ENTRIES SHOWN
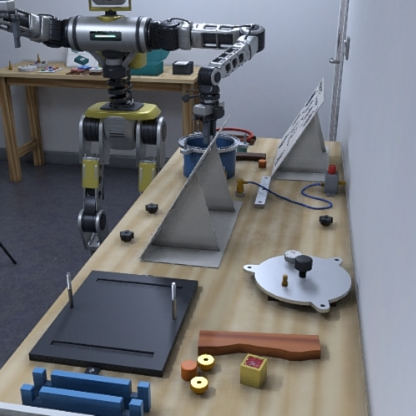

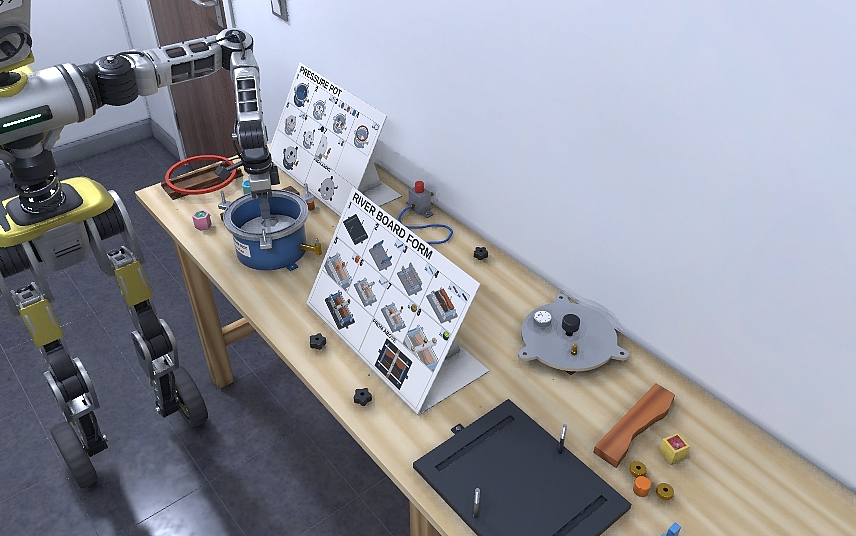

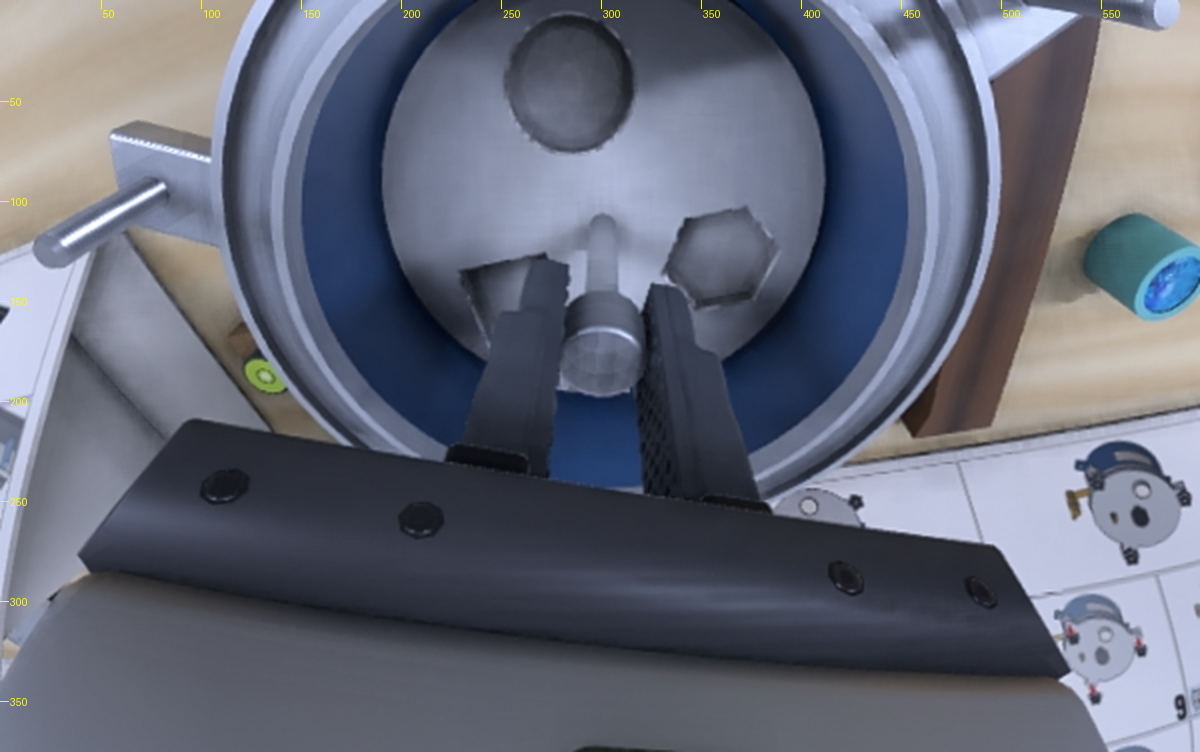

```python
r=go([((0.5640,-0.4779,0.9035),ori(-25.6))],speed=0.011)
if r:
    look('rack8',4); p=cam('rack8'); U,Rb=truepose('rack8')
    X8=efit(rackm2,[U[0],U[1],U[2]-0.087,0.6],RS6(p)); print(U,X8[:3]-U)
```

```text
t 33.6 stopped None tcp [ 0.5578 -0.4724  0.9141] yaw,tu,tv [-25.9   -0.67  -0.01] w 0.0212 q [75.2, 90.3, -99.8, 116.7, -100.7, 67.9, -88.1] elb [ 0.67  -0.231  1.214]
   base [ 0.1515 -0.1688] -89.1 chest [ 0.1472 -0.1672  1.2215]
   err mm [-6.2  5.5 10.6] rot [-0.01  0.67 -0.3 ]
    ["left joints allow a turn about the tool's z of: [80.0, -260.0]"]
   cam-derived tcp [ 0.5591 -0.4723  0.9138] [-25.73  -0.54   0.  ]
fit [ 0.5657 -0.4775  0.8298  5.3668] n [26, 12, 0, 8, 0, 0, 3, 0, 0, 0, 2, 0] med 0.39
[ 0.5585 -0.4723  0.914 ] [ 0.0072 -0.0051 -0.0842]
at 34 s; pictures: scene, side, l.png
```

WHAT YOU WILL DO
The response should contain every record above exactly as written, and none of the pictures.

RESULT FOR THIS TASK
```python
r=go([((0.5640,-0.4779,0.9035),ori(-25.6))],speed=0.011)
if r:
    look('rack8',4); p=cam('rack8'); U,Rb=truepose('rack8')
    X8=efit(rackm2,[U[0],U[1],U[2]-0.087,0.6],RS6(p)); print(U,X8[:3]-U)
```

```text
t 33.6 stopped None tcp [ 0.5578 -0.4724  0.9141] yaw,tu,tv [-25.9   -0.67  -0.01] w 0.0212 q [75.2, 90.3, -99.8, 116.7, -100.7, 67.9, -88.1] elb [ 0.67  -0.231  1.214]
   base [ 0.1515 -0.1688] -89.1 chest [ 0.1472 -0.1672  1.2215]
   err mm [-6.2  5.5 10.6] rot [-0.01  0.67 -0.3 ]
    ["left joints allow a turn about the tool's z of: [80.0, -260.0]"]
   cam-derived tcp [ 0.5591 -0.4723  0.9138] [-25.73  -0.54   0.  ]
fit [ 0.5657 -0.4775  0.8298  5.3668] n [26, 12, 0, 8, 0, 0, 3, 0, 0, 0, 2, 0] med 0.39
[ 0.5585 -0.4723  0.914 ] [ 0.0072 -0.0051 -0.0842]
at 34 s; pictures: scene, side, l.png
```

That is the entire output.